Der 0000 geborene Kläger ist bei der Beklagten versichert und geht einer vollschichtigen Beschäftigung als kaufmännischer Angestellter nach, die er überwiegend im Sitzen ausüben kann und die ungefähr zu einem Viertel mit dem Zurücklegen von Wegstrecken im Außendienst und innerhalb des Bürogebäudes verbunden ist. Er leidet an einem Nierenfunktionsverlust bei Zustand nach Nierentransplantation 1994 und Abstoßung der Spenderniere mit anhaltender dialysepflichtiger Nierenfunktionseinschränkung, dem Verlust des rechten Beines oberhalb des Kniegelenks, einer diabetesbedingten Nervenfunktionsstörung (Polyneuropathie) am linken Bein und am Stumpf mit Tiefensensibilitätsstörung, einer Fehlbelastung des linken Beines mit Chondropathia-patellae-Symptomatik am linken Kniegelenk, einem Wirbelsäulenschaden bei Fehlbelastung sowie einer Sehbehinderung im Rahmen des diabetes mellitus.
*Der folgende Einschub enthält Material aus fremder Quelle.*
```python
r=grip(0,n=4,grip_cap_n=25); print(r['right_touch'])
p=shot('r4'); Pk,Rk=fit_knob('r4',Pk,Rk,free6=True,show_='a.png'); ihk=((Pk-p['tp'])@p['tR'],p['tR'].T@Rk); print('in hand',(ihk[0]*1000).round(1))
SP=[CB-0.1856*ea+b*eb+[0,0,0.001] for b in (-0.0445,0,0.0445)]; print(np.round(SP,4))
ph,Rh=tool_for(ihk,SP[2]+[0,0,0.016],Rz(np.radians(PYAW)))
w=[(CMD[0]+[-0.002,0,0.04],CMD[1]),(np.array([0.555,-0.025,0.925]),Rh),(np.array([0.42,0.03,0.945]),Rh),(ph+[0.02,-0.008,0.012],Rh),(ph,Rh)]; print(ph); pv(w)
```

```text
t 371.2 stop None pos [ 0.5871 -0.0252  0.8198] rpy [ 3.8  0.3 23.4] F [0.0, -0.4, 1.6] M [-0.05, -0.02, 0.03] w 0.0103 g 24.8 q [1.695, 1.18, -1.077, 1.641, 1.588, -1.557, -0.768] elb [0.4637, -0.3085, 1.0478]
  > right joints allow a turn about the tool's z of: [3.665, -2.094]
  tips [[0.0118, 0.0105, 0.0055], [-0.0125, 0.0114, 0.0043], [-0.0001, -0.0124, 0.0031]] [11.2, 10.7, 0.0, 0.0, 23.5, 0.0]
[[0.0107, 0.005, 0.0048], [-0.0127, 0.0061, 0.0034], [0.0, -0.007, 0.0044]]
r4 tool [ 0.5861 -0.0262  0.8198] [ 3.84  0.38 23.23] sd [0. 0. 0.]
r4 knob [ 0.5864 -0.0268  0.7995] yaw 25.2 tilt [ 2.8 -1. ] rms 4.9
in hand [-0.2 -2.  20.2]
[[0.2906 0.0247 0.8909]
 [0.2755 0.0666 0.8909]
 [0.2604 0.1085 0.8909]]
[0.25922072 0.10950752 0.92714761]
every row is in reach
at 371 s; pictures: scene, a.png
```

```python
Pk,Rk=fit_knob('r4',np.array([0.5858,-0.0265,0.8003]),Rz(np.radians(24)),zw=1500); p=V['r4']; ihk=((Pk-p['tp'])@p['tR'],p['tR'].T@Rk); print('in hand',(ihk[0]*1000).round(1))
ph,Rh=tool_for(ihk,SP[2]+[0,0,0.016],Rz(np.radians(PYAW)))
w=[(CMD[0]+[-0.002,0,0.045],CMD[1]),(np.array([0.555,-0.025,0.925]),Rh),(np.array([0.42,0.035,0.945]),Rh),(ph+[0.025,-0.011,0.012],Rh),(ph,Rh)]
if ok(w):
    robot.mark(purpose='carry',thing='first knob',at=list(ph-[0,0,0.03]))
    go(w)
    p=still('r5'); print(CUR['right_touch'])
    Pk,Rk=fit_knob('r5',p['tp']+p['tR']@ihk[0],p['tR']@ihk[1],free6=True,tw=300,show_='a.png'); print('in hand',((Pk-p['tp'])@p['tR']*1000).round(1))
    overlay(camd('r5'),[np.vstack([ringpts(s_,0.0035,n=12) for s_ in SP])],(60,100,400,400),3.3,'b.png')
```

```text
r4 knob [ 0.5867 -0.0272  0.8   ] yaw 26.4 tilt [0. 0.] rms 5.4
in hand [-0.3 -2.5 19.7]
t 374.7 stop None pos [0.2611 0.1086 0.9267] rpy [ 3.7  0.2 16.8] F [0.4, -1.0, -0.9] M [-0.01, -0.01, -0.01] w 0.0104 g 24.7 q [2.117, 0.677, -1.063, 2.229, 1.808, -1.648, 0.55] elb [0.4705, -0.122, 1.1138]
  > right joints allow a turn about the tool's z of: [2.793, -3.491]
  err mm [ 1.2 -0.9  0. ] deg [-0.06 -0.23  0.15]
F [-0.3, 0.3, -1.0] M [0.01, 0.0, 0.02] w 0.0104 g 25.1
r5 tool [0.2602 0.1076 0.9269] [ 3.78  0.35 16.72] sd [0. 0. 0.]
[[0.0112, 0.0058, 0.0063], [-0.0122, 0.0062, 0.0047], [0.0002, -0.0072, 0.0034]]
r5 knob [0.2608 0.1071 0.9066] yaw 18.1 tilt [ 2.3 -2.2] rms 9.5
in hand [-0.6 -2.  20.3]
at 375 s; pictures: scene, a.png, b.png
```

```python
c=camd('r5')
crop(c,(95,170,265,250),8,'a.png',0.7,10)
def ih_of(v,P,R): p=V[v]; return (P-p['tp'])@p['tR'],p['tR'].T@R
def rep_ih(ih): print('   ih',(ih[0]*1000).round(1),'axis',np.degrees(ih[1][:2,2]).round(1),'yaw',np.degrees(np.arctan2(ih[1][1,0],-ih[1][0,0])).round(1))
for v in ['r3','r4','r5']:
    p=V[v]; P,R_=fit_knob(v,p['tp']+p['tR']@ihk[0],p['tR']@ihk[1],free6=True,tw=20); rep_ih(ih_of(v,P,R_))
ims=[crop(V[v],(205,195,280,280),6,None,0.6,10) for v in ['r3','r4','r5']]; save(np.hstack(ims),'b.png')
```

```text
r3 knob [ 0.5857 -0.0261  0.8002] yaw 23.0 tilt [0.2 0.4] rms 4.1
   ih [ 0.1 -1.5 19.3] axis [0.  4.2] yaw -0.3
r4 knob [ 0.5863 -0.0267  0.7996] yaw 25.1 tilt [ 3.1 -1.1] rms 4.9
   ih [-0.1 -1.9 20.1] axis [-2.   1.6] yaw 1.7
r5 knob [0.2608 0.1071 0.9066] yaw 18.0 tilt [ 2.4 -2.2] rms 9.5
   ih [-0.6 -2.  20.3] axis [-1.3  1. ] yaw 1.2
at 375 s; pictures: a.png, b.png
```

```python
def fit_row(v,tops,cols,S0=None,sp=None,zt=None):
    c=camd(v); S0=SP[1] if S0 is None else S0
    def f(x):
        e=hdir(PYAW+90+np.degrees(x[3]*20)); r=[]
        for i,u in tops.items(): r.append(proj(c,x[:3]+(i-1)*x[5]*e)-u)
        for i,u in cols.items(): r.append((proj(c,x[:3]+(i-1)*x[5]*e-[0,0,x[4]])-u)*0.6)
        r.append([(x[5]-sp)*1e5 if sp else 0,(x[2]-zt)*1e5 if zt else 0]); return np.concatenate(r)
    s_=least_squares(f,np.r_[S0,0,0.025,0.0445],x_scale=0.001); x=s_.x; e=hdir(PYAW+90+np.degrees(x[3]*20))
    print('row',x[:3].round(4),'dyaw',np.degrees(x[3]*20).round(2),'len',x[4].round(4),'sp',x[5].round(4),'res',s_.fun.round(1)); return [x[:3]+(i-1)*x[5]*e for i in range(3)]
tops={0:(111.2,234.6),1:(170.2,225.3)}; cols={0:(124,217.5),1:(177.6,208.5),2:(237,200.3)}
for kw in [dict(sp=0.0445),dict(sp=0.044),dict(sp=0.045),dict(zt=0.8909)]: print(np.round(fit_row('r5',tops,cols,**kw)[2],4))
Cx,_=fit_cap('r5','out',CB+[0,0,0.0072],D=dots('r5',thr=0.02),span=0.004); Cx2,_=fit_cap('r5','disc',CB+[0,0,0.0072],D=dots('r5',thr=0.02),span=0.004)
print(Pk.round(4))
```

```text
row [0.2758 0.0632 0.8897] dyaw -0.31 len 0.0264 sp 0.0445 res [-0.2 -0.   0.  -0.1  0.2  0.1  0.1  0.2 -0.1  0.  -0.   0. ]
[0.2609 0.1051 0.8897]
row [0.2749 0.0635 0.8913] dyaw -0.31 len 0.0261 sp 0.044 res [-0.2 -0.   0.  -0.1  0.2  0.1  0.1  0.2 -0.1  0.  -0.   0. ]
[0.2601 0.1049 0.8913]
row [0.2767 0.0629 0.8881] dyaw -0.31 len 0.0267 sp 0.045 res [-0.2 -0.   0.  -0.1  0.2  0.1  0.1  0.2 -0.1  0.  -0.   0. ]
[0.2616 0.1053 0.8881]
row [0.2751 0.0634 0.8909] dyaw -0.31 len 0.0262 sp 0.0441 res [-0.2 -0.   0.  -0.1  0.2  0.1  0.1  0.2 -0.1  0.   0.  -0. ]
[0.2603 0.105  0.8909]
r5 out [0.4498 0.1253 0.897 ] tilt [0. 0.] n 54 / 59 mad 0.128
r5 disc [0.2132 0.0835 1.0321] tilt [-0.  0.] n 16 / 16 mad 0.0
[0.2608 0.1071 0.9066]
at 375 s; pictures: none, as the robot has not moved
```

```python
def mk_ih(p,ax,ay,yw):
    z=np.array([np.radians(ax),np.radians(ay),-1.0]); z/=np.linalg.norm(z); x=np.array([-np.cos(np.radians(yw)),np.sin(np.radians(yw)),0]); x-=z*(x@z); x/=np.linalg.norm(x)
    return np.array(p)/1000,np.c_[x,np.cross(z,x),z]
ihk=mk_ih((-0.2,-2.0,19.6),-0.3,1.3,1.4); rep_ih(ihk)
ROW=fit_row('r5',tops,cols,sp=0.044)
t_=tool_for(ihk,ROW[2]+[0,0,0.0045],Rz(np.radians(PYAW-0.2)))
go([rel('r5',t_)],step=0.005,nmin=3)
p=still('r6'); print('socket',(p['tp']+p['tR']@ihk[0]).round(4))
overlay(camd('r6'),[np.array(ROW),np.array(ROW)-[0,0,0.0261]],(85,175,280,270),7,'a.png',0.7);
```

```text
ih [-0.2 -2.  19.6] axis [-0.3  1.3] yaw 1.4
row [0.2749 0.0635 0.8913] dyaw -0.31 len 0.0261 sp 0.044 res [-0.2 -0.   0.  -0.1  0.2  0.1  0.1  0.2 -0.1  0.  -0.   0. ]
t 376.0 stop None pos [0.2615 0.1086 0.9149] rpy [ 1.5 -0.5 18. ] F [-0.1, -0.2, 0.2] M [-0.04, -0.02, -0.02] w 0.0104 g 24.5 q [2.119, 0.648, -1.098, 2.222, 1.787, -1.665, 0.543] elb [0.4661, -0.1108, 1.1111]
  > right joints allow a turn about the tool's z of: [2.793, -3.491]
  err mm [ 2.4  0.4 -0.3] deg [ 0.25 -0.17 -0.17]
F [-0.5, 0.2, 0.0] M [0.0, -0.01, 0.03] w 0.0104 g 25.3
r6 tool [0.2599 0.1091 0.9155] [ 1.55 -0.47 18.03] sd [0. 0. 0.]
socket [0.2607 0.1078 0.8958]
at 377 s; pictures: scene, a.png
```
Seit 1996 ist der Kläger mit einer Endolite-Kniegelenks-Prothese versorgt. Diese Prothese verfügt über eine elektronische Steuerung der Schwung- und eine mechanische Steuerung der Standphase.

Im Januar 2000 beantragte der Kläger unter Vorlage eines Kostenvoranschlags des Sanitätshauses T die Versorgung mit einer C-Leg-Prothese, die sich durch eine elektronische Steuerung sowohl in der Schwung- als auch in der Standphase auszeichnet. Nach der Beratung durch den Medizinischen Dienst der Krankenversicherung (MDK) lehnte die Beklagte die beantragte Versorgung mit Bescheid vom 29.02.2000 ab. Sie führte aus, dass die Versorgung mit der Endolite-Kniegelenks-Prothese ausreichend sei. Die vom MDK festgestellten geringfügigen Wackelbewegungen ließen auf einen Defekt schließen, der repariert werden könne.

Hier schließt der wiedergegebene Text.